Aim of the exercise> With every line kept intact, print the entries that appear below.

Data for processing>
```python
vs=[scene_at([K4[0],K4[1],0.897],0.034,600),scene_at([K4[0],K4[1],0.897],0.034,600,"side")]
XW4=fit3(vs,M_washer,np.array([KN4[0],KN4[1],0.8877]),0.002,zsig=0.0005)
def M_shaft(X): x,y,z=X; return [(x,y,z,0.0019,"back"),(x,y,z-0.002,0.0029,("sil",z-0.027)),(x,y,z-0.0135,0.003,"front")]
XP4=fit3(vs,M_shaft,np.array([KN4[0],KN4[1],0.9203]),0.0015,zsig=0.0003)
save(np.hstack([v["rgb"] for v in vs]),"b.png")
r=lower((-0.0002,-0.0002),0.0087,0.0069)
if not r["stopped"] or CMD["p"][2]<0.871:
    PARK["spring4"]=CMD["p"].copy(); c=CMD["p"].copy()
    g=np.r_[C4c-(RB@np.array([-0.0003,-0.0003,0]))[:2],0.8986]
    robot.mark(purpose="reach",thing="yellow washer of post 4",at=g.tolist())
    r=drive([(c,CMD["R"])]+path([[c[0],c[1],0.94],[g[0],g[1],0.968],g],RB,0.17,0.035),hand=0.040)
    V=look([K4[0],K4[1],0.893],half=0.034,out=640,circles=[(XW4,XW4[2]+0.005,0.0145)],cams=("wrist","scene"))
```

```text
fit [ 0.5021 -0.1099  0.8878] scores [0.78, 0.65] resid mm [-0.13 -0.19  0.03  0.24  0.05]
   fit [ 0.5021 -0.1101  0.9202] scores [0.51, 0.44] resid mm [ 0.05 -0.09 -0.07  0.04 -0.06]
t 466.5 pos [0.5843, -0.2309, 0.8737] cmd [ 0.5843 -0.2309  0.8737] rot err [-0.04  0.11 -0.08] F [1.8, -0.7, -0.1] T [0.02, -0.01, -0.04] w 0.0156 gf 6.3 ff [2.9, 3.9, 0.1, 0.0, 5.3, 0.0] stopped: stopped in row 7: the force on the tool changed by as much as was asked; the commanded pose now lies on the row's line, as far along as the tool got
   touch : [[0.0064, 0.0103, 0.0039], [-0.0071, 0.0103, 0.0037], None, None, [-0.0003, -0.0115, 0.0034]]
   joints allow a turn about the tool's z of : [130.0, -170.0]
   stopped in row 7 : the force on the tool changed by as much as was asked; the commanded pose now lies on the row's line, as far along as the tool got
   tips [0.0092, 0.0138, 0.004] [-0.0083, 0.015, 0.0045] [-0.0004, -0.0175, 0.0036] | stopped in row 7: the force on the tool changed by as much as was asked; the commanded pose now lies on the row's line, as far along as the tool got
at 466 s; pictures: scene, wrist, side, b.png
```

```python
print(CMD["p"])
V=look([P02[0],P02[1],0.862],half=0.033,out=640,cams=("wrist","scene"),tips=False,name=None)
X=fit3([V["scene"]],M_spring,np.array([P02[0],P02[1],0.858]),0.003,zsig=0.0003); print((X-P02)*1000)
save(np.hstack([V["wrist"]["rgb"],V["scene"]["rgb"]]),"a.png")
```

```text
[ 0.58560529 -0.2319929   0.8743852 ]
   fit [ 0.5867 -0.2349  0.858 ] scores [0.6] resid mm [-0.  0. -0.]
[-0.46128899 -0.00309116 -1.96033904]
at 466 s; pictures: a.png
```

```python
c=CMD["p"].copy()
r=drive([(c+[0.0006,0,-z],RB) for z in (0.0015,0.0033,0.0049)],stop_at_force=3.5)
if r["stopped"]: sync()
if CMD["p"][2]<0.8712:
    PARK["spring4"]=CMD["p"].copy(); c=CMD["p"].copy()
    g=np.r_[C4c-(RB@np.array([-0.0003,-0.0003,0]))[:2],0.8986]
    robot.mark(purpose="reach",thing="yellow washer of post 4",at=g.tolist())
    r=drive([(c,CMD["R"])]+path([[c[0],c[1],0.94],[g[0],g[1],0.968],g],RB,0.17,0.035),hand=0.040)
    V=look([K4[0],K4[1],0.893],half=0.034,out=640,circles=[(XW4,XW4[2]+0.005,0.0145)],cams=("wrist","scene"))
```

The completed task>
```python
vs=[scene_at([K4[0],K4[1],0.897],0.034,600),scene_at([K4[0],K4[1],0.897],0.034,600,"side")]
XW4=fit3(vs,M_washer,np.array([KN4[0],KN4[1],0.8877]),0.002,zsig=0.0005)
def M_shaft(X): x,y,z=X; return [(x,y,z,0.0019,"back"),(x,y,z-0.002,0.0029,("sil",z-0.027)),(x,y,z-0.0135,0.003,"front")]
XP4=fit3(vs,M_shaft,np.array([KN4[0],KN4[1],0.9203]),0.0015,zsig=0.0003)
save(np.hstack([v["rgb"] for v in vs]),"b.png")
r=lower((-0.0002,-0.0002),0.0087,0.0069)
if not r["stopped"] or CMD["p"][2]<0.871:
    PARK["spring4"]=CMD["p"].copy(); c=CMD["p"].copy()
    g=np.r_[C4c-(RB@np.array([-0.0003,-0.0003,0]))[:2],0.8986]
    robot.mark(purpose="reach",thing="yellow washer of post 4",at=g.tolist())
    r=drive([(c,CMD["R"])]+path([[c[0],c[1],0.94],[g[0],g[1],0.968],g],RB,0.17,0.035),hand=0.040)
    V=look([K4[0],K4[1],0.893],half=0.034,out=640,circles=[(XW4,XW4[2]+0.005,0.0145)],cams=("wrist","scene"))
```

```text
fit [ 0.5021 -0.1099  0.8878] scores [0.78, 0.65] resid mm [-0.13 -0.19  0.03  0.24  0.05]
   fit [ 0.5021 -0.1101  0.9202] scores [0.51, 0.44] resid mm [ 0.05 -0.09 -0.07  0.04 -0.06]
t 466.5 pos [0.5843, -0.2309, 0.8737] cmd [ 0.5843 -0.2309  0.8737] rot err [-0.04  0.11 -0.08] F [1.8, -0.7, -0.1] T [0.02, -0.01, -0.04] w 0.0156 gf 6.3 ff [2.9, 3.9, 0.1, 0.0, 5.3, 0.0] stopped: stopped in row 7: the force on the tool changed by as much as was asked; the commanded pose now lies on the row's line, as far along as the tool got
   touch : [[0.0064, 0.0103, 0.0039], [-0.0071, 0.0103, 0.0037], None, None, [-0.0003, -0.0115, 0.0034]]
   joints allow a turn about the tool's z of : [130.0, -170.0]
   stopped in row 7 : the force on the tool changed by as much as was asked; the commanded pose now lies on the row's line, as far along as the tool got
   tips [0.0092, 0.0138, 0.004] [-0.0083, 0.015, 0.0045] [-0.0004, -0.0175, 0.0036] | stopped in row 7: the force on the tool changed by as much as was asked; the commanded pose now lies on the row's line, as far along as the tool got
at 466 s; pictures: scene, wrist, side, b.png
```

```python
print(CMD["p"])
V=look([P02[0],P02[1],0.862],half=0.033,out=640,cams=("wrist","scene"),tips=False,name=None)
X=fit3([V["scene"]],M_spring,np.array([P02[0],P02[1],0.858]),0.003,zsig=0.0003); print((X-P02)*1000)
save(np.hstack([V["wrist"]["rgb"],V["scene"]["rgb"]]),"a.png")
```

```text
[ 0.58560529 -0.2319929   0.8743852 ]
   fit [ 0.5867 -0.2349  0.858 ] scores [0.6] resid mm [-0.  0. -0.]
[-0.46128899 -0.00309116 -1.96033904]
at 466 s; pictures: a.png
```

```python
c=CMD["p"].copy()
r=drive([(c+[0.0006,0,-z],RB) for z in (0.0015,0.0033,0.0049)],stop_at_force=3.5)
if r["stopped"]: sync()
if CMD["p"][2]<0.8712:
    PARK["spring4"]=CMD["p"].copy(); c=CMD["p"].copy()
    g=np.r_[C4c-(RB@np.array([-0.0003,-0.0003,0]))[:2],0.8986]
    robot.mark(purpose="reach",thing="yellow washer of post 4",at=g.tolist())
    r=drive([(c,CMD["R"])]+path([[c[0],c[1],0.94],[g[0],g[1],0.968],g],RB,0.17,0.035),hand=0.040)
    V=look([K4[0],K4[1],0.893],half=0.034,out=640,circles=[(XW4,XW4[2]+0.005,0.0145)],cams=("wrist","scene"))
```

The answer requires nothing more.